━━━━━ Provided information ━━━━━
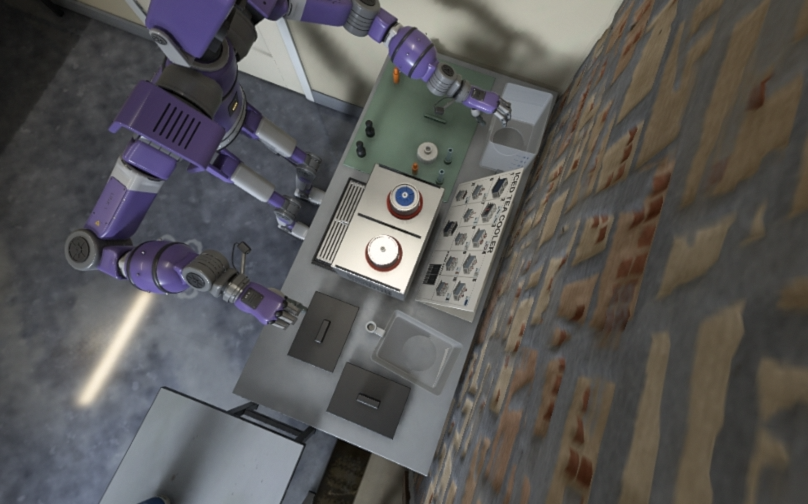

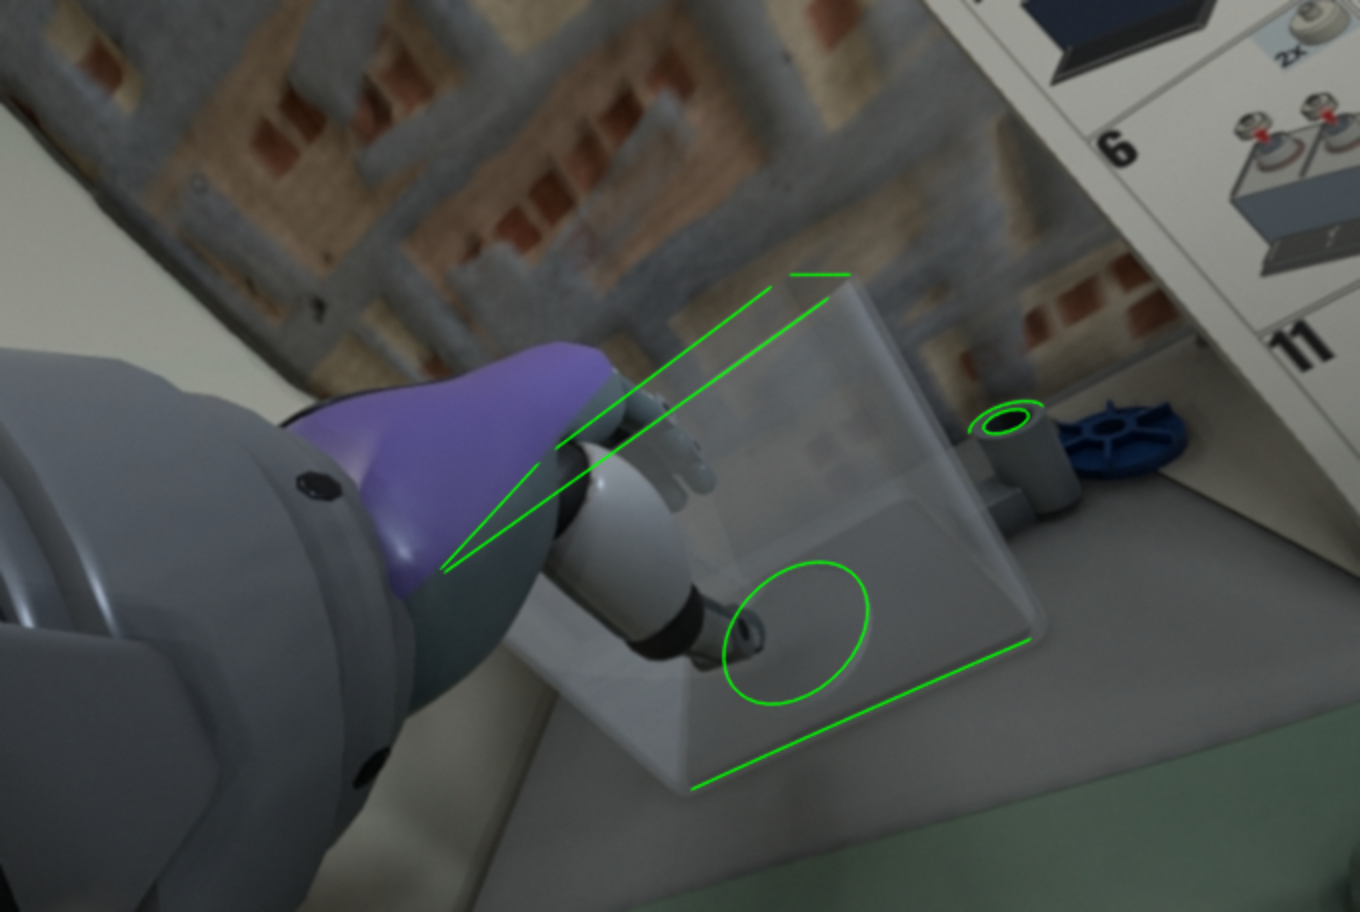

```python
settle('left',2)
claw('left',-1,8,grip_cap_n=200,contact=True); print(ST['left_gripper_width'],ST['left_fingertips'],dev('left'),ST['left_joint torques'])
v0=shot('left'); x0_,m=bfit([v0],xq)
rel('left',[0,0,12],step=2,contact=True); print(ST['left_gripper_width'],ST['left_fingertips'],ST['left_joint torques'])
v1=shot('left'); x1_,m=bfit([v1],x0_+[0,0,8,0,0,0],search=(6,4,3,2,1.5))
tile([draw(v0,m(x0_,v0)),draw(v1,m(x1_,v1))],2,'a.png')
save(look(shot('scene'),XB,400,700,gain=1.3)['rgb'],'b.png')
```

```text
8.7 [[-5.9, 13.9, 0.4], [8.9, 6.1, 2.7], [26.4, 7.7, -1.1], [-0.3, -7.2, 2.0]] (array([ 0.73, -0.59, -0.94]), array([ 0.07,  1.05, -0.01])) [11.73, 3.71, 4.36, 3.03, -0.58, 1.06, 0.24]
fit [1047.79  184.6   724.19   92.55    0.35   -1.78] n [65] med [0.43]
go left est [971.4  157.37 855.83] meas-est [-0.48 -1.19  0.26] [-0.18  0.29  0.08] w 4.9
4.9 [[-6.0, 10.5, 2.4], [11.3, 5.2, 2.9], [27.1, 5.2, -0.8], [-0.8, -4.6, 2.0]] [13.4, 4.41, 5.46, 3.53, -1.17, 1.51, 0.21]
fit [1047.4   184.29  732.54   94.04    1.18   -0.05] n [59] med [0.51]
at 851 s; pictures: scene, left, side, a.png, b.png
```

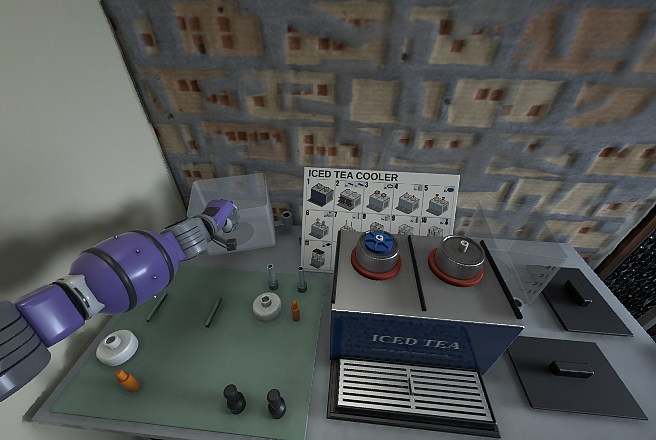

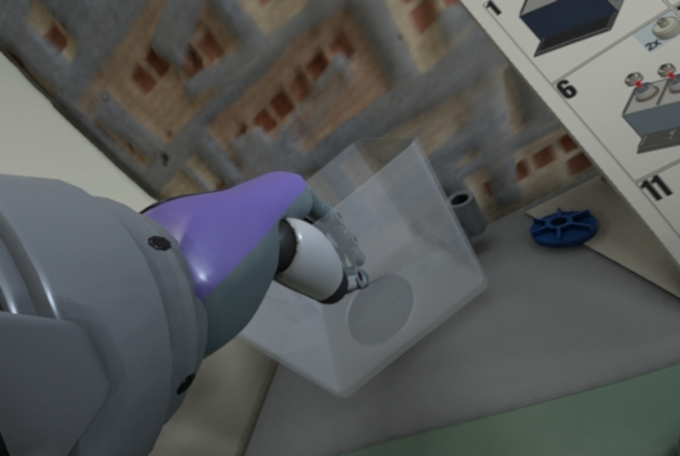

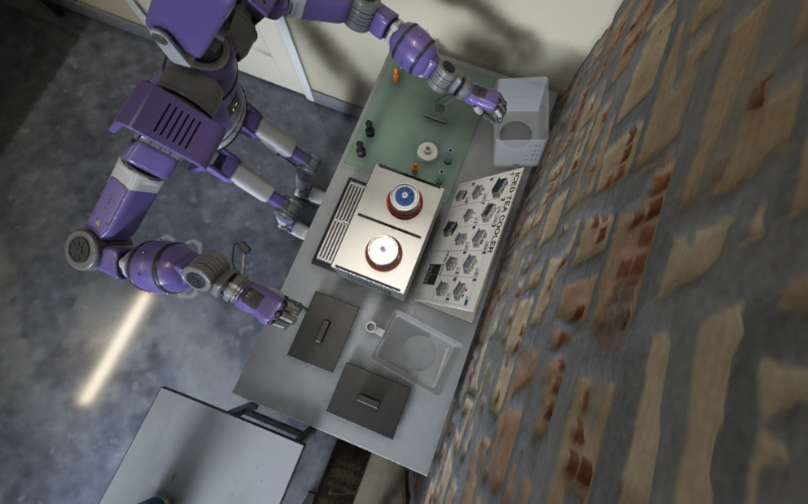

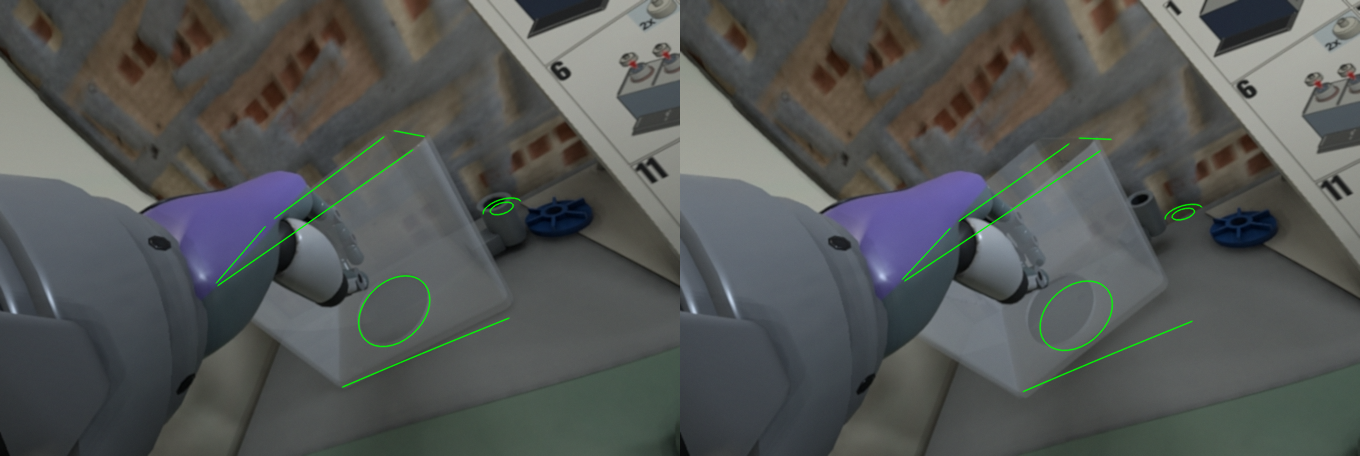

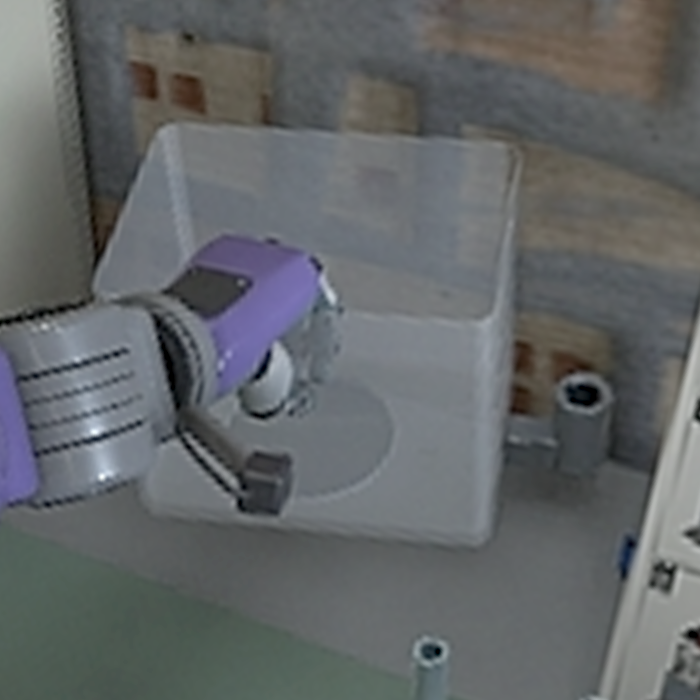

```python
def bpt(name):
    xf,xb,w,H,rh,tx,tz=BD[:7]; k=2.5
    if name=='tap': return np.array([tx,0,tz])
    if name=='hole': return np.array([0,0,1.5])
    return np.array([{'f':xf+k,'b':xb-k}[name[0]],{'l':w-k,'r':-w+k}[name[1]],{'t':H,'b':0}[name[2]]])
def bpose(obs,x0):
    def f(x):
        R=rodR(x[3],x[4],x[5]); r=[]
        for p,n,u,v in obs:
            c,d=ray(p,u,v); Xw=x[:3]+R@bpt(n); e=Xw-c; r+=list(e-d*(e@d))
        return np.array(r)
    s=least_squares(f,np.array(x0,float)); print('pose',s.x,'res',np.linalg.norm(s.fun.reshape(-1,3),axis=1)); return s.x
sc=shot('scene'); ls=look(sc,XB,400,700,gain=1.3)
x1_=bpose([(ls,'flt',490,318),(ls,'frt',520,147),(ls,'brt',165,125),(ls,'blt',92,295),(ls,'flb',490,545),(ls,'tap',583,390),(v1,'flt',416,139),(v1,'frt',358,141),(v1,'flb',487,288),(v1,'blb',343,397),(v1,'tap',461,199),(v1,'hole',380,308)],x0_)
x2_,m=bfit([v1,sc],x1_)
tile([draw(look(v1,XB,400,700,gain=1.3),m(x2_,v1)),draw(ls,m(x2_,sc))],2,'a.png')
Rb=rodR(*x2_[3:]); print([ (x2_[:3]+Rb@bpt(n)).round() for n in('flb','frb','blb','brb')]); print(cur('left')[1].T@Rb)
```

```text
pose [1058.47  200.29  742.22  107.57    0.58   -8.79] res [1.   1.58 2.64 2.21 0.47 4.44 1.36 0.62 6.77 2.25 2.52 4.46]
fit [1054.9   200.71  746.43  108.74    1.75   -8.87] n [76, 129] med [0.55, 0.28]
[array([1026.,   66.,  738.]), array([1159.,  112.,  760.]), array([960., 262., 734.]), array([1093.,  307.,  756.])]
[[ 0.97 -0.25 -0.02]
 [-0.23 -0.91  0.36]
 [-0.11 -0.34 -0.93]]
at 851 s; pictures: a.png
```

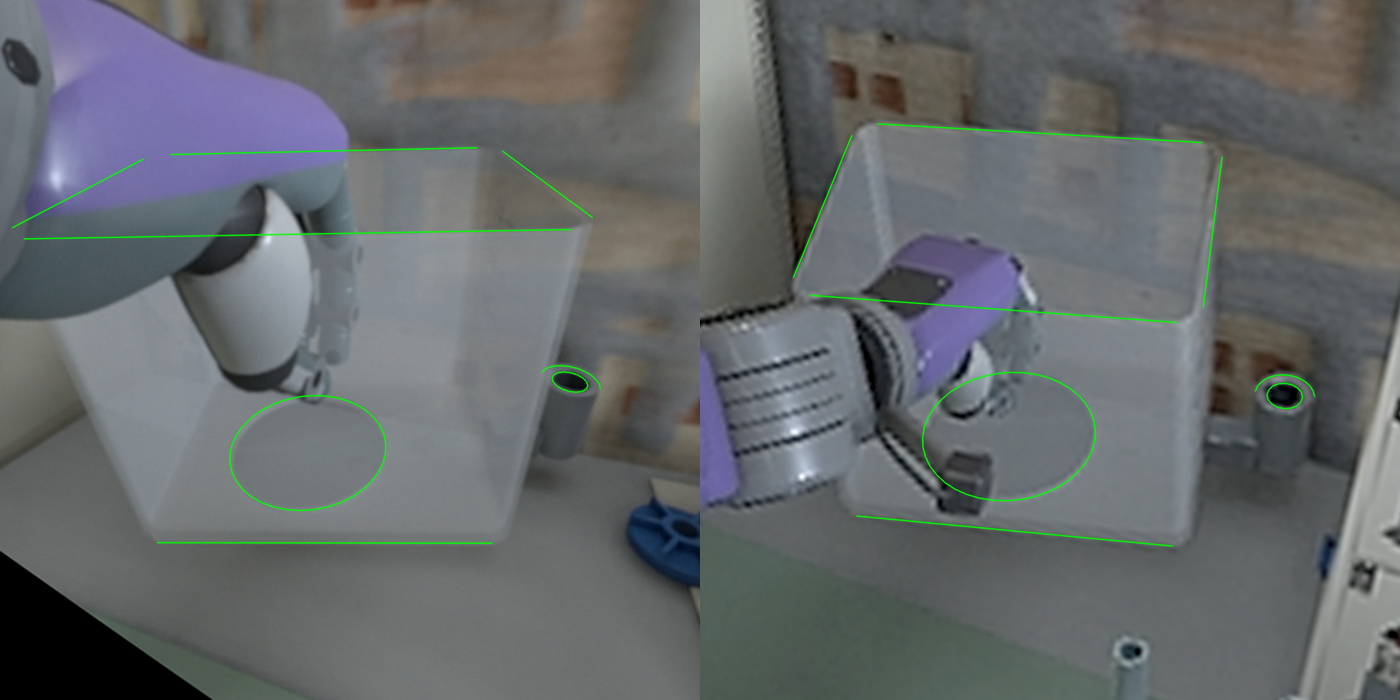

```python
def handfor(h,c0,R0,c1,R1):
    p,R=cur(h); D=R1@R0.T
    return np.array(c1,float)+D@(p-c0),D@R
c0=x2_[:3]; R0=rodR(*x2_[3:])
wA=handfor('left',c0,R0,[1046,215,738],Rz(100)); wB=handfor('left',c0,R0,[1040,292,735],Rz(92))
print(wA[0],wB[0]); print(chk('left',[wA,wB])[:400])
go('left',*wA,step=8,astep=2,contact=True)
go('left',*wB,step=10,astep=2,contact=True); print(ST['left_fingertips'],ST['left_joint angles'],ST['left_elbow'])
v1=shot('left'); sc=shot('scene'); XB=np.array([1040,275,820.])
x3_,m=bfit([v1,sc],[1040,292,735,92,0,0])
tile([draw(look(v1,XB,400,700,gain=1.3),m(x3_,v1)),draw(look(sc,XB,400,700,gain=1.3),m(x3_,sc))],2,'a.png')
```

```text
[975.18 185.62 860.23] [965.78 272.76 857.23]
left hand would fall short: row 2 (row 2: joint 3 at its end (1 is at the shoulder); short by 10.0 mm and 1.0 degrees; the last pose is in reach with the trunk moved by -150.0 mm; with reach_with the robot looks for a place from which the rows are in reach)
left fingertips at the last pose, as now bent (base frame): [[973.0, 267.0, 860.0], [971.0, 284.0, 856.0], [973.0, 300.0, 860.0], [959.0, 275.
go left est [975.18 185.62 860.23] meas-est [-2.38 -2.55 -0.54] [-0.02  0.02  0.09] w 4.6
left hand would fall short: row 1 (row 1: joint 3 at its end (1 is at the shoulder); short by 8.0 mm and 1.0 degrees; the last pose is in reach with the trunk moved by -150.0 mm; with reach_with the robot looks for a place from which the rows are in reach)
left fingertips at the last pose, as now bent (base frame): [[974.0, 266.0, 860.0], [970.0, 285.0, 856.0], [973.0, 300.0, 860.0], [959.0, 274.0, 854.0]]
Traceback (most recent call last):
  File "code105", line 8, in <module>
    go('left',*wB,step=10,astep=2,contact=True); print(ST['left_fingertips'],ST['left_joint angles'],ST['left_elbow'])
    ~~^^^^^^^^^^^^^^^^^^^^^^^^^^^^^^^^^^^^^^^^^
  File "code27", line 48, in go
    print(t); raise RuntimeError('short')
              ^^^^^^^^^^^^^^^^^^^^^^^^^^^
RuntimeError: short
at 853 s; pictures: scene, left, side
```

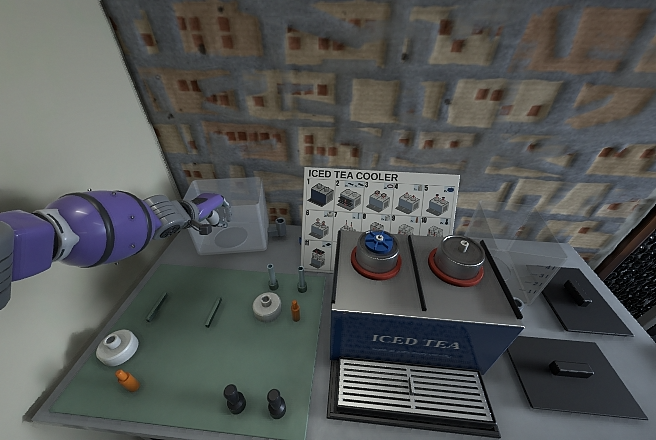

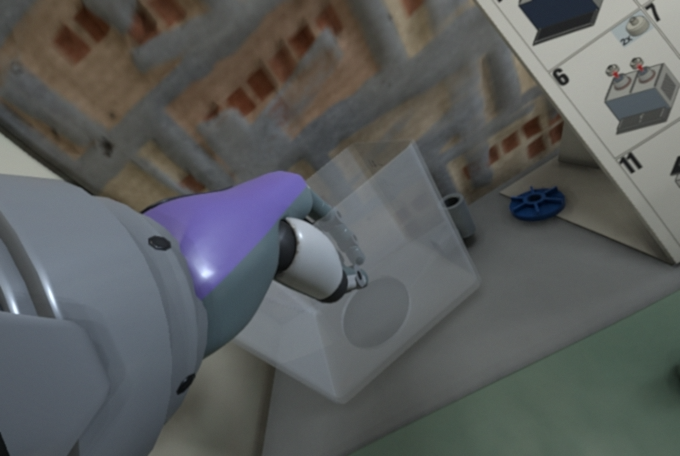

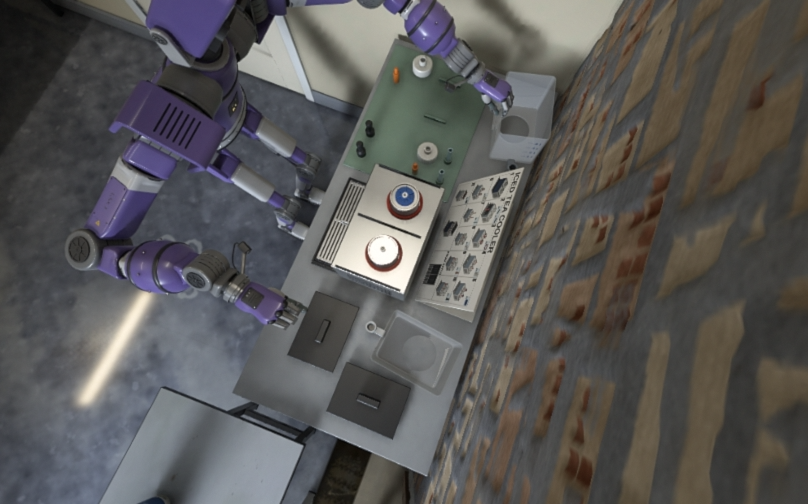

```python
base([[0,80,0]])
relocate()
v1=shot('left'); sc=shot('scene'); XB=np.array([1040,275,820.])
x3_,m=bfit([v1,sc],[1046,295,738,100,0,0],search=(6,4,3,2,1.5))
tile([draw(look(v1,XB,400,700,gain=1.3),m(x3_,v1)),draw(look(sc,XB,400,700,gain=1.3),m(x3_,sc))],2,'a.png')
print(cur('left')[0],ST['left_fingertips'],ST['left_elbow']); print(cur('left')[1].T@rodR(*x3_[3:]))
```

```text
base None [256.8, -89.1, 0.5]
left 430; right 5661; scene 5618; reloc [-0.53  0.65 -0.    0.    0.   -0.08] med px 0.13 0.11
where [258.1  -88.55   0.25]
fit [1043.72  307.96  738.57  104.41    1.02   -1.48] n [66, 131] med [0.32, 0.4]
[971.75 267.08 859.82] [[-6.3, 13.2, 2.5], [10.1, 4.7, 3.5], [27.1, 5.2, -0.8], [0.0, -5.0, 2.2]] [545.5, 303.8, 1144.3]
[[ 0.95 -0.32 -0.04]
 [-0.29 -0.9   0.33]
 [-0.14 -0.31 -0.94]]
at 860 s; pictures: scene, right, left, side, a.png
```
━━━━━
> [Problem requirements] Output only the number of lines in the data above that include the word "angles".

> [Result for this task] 2